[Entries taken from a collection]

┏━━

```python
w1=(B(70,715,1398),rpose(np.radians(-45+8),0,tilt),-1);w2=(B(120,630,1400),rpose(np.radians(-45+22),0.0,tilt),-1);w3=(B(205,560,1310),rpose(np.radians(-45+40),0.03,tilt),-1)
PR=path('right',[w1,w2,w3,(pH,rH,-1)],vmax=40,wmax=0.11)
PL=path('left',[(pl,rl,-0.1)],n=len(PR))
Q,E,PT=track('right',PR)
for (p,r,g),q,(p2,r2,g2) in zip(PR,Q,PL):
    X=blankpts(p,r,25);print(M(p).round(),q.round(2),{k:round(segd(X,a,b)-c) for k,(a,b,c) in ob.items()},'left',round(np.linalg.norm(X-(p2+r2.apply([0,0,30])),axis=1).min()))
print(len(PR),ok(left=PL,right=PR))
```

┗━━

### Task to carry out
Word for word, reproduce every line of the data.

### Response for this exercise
```python
w1=(B(70,715,1398),rpose(np.radians(-45+8),0,tilt),-1);w2=(B(120,630,1400),rpose(np.radians(-45+22),0.0,tilt),-1);w3=(B(205,560,1310),rpose(np.radians(-45+40),0.03,tilt),-1)
PR=path('right',[w1,w2,w3,(pH,rH,-1)],vmax=40,wmax=0.11)
PL=path('left',[(pl,rl,-0.1)],n=len(PR))
Q,E,PT=track('right',PR)
for (p,r,g),q,(p2,r2,g2) in zip(PR,Q,PL):
    X=blankpts(p,r,25);print(M(p).round(),q.round(2),{k:round(segd(X,a,b)-c) for k,(a,b,c) in ob.items()},'left',round(np.linalg.norm(X-(p2+r2.apply([0,0,30])),axis=1).min()))
print(len(PR),ok(left=PL,right=PR))
```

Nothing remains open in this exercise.